Additionally, one can change the shape of the point estimate instead of using different colors. This can be useful, for example, when a plot needs to be printed in black and white. Here we also vary the linetype of the whiskers.
dwplot(
by_trans,
vline = geom_vline(
xintercept = 0,
colour = "grey60",
linetype = 2
),
# plot line at zero _behind_ coefs
dot_args = list(aes(shape = model)),
whisker_args = list(aes(linetype = model))
) +
theme_bw(base_size = 4) + xlab("Coefficient Estimate") + ylab("") +
ggtitle("Predicting Gas Mileage by Transmission Type") +
theme(
plot.title = element_text(face = "bold"),
legend.position = c(0.007, 0.01),
legend.justification = c(0, 0),
legend.background = element_rect(colour = "grey80"),
legend.title.align = .5
) +
scale_colour_grey(
start = .1,
end = .1,
# if start and end same value, use same colour for all models
name = "Model",
breaks = c(0, 1),
labels = c("Automatic", "Manual")
) +
scale_shape_discrete(
name = "Model",
breaks = c(0, 1),
labels = c("Automatic", "Manual")
) +
guides(
shape = guide_legend("Model"),
colour = guide_legend("Model")
) # Combine the legends for shape and color
It is also easy to plot classes of model objects that are not
supported by tidy
or parameters::parameters
:
one simply extracts the results from the model object and builds the
data frame to pass to dwplot
oneself. Many functions
generate results that can be extracted by coef()
.
# the ordinal regression model is not supported by tidy
m4 <- ordinal::clm(factor(gear) ~ wt + cyl + disp, data = mtcars)

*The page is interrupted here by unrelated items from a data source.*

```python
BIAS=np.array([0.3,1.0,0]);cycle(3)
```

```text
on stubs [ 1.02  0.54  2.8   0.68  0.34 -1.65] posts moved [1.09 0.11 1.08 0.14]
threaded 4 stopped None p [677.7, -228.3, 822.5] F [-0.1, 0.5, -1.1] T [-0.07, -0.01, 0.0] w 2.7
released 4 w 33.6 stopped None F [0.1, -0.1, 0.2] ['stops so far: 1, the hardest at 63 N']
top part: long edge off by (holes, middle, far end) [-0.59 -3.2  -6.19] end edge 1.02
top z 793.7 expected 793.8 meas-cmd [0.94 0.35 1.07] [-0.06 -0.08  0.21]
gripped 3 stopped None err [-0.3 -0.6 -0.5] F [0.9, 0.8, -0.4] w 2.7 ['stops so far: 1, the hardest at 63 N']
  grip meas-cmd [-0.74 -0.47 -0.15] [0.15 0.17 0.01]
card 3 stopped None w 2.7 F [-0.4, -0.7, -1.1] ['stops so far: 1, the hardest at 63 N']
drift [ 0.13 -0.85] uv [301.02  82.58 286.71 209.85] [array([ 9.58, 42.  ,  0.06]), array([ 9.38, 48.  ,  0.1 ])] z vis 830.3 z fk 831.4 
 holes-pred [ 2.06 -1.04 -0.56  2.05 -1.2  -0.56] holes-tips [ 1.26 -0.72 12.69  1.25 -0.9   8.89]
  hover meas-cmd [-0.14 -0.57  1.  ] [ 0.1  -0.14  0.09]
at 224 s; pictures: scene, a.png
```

m4_df <- coef(summary(m4)) |>
data.frame() |>
tibble::rownames_to_column("term") |>
rename(estimate = Estimate, std.error = Std..Error)
m4_df
## term estimate std.error z.value Pr...z..
## 1 3|4 -4.03517968 2.45869171 -1.6411898 0.1007580
## 2 4|5 -1.37662018 2.28622404 -0.6021370 0.5470829
## 3 wt -1.13452561 0.98498075 -1.1518252 0.2493929
## 4 cyl 0.41701081 0.60620009 0.6879095 0.4915098
## 5 disp -0.01343896 0.01188167 -1.1310664 0.2580271
Working with a tidy data frame, it is similarly straightforward to
plot just a subset of results or to rescale or reorder coefficients. One
often desirable manipulation is to standardize the scales of variables.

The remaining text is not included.